Sorti fin 2003, le premier volet de Manhunt avait déjà connu à l’époque une polémique fournie grâce aux précédents volets de la série fétiche de ses développeurs, les très controversés GTA et leurs meurtres gratuits soulignés d’intrigues plus que licencieuses. Aujourd’hui, le mauvais garçon de l’univers vidéoludique, Rockstar, est parvenu tant bien que mal à accoucher d’un Manhunt 2 dans la douleur de la censure. Petit tour dans un monde où malsain rime avec plaisir.
Malheur à ceux par qui le scandale arrive
|
Rockstar a toujours eu la fibre commerciale. Depuis le premier épisode de son Grand Theft Auto, le scandale alimente généreusement ses caisses. Le principe est simple. Tous les titres qui sortent des studios de cet éditeur sont en majeure partie interdits aux moins de 16 ou 18 ans et font référence aux vices les plus bas. Ainsi, lorsque son studio londonien annonce un nouveau jeu, les associations bien pensantes se font un malin plaisir de crier son indignation sur tous les toits du monde. Rien de tel qu’une grosse éclaboussure médiatique pour se payer une bonne tranche de pub. C’est donc sur ce même schéma qu’il y a quelques mois Manhunt 2 a fait son apparition dans les plannings de Rockstar. Jugé trop violent, il est tout d’abord interdit à la vente, sans autre forme de procès, avant même sa sortie. Si l’on passe sur toutes les élucubrations juridiques et autres effets de manches des différents organismes de censure, le nouveau volet de la chasse à l’homme est enfin arrivé dans les bacs américains après moult modifications de son contenu, exigées par l’ESRB. Et pourtant, après s’y être essayé, on ne comprend pas cette troncation. La violence et l’esprit malsain de Manhunt premier du nom y sont encore, mais c’est là que s’arrête la comparaison avec son aîné.
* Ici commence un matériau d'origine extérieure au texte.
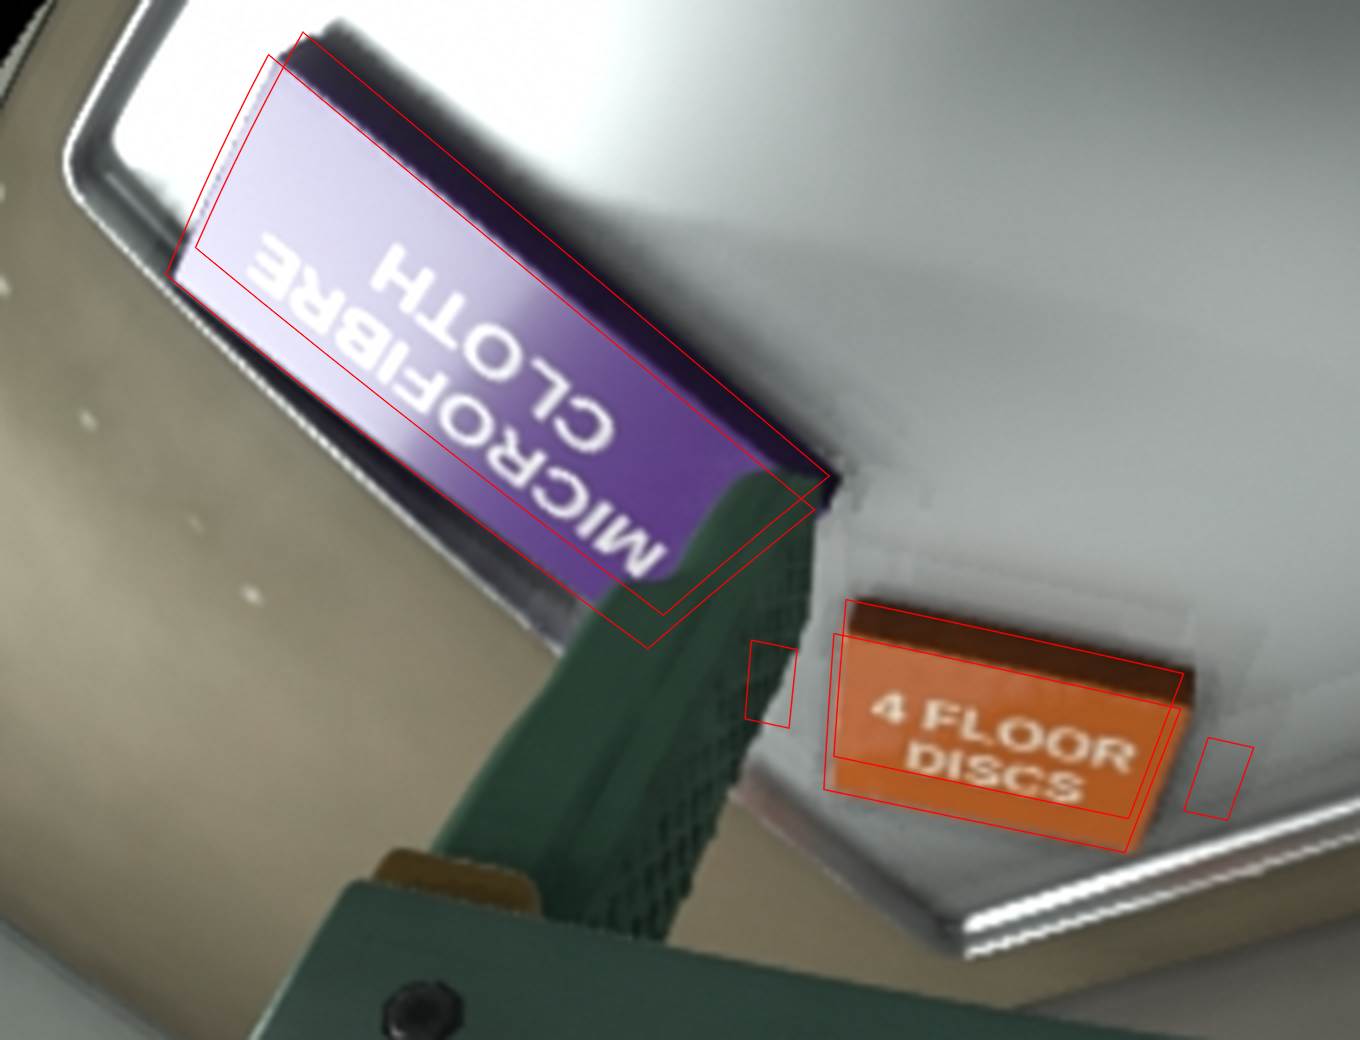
Manhunt 2 nous place dans la peau de Daniel « Danny » Lamb, schizophrène à ses heures perdues et véritable machine à tuer à temps complet. Mais ce présent houleux n’est pas l’apanage du passé de Danny. Le docteur Lamb menait une vie paisible avec femme et enfants avant de se retrouver au fond d’une cellule capitonnée de l’asile de Dixmor après une expérience étrange. Il n’est plus que le patient Lamb, durant six longues années de lavage de cerveau qui lui volèrent sa vie. Cependant, un jour de panique générale dans l’établissement, la porte de sa cellule est ouverte. Le miracle s’est enfin produit. Danny peut toucher du doigt sa liberté. Il s’enfuit alors à la recherche de son ex-vie emportant dans sa chute Leo Kasper, voisin à l’asile et maintenant compagnon d’infortune. Mais ce rebondissement n’est pas du goût de tout le monde. Les équipes du Projet Pickman se mettent alors à la recherche des fuyards. La chasse à l’homme peut commencer… vous êtes l’homme.